My son received a large envelope today from the Bard Admission office. He’s out all day, and then I’m out all evening, and I can hardly keep myself from opening it… I would not expect a decision this early, and I would not expect a decision by USPS, but why would a college send a “large envelope” at this time? I keep checking to see if anyone else has posted about this, but not found anything.
If he just recently submitted an application, it could be a packet of info/publicity. My daughter got something similar after submitting an application to a different school. Most colleges give initial notification of acceptance in the portal and then send something to accepted students.
Nope, it was just more promotional material. I guess the kids don’t have the “big envelope” association, but their parents do! Bard says decisions will be out on March 8, which is probably the first one he’ll get. He’s not even that interested, although I think it would be a great place for him.

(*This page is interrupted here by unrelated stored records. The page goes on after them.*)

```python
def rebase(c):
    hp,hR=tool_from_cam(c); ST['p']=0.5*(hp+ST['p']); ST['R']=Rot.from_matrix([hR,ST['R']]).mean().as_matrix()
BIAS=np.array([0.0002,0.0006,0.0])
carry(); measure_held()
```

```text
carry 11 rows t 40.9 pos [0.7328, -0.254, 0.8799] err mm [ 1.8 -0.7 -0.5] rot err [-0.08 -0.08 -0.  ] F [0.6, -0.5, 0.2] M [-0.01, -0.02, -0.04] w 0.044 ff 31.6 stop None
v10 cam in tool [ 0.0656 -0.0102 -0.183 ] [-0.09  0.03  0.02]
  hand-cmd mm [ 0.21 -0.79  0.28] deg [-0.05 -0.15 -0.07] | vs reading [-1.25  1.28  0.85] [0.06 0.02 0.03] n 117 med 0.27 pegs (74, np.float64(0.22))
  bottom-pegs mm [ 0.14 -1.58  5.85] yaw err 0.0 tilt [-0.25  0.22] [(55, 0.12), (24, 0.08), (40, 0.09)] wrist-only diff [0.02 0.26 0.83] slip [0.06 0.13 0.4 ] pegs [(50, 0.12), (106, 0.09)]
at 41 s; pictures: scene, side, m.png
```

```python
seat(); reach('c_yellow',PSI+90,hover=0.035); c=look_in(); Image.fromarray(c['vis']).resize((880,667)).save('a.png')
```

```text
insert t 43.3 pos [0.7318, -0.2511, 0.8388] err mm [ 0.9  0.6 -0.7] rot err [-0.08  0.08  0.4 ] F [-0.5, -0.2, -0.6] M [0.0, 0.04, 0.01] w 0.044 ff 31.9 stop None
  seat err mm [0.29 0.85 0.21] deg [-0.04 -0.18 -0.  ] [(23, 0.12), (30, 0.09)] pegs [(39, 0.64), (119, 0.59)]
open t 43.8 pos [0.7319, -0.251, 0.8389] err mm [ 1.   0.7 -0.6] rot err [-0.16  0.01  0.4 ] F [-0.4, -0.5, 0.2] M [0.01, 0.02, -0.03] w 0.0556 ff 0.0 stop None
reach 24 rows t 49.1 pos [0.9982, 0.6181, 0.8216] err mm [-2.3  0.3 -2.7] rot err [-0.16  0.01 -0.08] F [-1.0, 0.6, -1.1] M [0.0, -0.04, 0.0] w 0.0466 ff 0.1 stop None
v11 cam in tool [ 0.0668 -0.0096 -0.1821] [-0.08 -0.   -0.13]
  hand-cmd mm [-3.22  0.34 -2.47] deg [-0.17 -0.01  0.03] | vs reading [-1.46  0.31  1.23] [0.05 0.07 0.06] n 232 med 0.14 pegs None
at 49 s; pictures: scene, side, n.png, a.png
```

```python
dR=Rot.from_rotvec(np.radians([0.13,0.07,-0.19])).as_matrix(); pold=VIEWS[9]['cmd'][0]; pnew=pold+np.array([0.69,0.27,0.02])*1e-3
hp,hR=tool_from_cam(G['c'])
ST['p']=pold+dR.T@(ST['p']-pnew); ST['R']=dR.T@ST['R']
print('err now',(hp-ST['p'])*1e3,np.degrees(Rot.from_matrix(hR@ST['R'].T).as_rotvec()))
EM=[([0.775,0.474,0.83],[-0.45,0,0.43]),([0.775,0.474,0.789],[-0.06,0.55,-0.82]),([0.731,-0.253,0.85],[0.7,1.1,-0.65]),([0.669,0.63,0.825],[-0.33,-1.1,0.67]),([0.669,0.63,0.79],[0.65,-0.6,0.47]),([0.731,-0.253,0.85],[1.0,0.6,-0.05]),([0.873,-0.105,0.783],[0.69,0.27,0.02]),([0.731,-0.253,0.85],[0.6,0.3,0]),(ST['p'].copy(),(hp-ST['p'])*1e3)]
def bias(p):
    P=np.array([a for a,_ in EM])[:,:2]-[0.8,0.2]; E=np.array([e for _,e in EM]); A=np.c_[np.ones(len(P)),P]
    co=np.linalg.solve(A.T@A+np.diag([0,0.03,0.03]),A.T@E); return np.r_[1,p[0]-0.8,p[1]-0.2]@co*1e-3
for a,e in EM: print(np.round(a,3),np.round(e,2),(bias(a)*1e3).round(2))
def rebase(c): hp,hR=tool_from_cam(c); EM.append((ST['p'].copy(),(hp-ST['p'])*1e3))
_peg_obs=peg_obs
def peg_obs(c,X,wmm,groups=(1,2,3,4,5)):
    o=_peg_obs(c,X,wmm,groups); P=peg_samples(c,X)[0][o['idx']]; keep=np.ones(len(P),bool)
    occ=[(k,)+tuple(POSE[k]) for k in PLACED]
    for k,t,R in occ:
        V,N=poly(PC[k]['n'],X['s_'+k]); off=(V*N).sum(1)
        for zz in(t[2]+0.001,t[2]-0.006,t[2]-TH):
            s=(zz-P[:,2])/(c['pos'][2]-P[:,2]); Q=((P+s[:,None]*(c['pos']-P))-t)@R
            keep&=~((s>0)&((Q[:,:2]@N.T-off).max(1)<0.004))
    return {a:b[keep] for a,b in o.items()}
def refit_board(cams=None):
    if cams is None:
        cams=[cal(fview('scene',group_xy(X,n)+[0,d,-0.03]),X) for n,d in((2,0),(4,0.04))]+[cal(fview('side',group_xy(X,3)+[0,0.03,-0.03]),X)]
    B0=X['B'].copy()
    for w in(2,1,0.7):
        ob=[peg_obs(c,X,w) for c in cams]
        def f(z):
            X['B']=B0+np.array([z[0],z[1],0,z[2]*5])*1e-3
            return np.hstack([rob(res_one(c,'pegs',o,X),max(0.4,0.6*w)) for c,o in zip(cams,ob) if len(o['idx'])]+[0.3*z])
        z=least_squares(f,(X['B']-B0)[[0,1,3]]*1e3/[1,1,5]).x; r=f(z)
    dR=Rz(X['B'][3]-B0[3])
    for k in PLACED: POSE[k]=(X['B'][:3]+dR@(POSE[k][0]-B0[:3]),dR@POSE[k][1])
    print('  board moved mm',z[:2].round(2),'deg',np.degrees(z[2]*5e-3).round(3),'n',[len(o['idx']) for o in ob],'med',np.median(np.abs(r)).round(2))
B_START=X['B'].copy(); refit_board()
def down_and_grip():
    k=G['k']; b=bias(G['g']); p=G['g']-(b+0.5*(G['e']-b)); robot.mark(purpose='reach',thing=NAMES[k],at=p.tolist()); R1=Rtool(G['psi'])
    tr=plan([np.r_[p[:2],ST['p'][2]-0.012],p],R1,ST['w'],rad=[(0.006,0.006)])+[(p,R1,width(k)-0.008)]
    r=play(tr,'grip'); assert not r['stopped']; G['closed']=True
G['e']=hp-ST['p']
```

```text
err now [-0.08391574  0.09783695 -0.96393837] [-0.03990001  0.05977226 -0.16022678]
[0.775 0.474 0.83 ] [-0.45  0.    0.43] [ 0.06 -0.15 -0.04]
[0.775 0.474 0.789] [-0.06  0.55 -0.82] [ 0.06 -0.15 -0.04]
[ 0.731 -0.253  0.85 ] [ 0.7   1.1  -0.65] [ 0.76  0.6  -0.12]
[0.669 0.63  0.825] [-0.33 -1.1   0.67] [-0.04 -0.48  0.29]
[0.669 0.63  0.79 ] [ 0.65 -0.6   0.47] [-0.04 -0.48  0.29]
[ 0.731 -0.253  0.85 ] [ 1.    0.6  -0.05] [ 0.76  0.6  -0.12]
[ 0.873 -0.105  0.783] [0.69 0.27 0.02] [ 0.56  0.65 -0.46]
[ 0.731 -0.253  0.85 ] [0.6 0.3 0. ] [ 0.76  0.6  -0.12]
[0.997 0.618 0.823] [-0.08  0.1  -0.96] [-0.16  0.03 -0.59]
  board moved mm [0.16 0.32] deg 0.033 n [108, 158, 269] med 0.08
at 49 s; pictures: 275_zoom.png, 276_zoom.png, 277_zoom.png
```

A few years ago I heard about kids using the USPS Informed Delivery which shows you pictures of your mail to guess whether they were in or not. A picture of a fat envelope was good news, a thin one probably not. I don’t know if that works anymore, so many colleges have gone to using online portals to announce decisions.
One of my daughter’s schools sent a mailed paper decision the same day as the portal decision. We still got the portal decision first, of course, but the paper decision came shortly after.
Thanks. I should have said “I know of no school that still uses only postal mail to announce decisions.”
Yes, many/most do send in a physical letter later, and maybe a welcome package or swag, etc. But decision is announced online on the portal first.
Didn’t know Marist didn’t do portals. Interesting.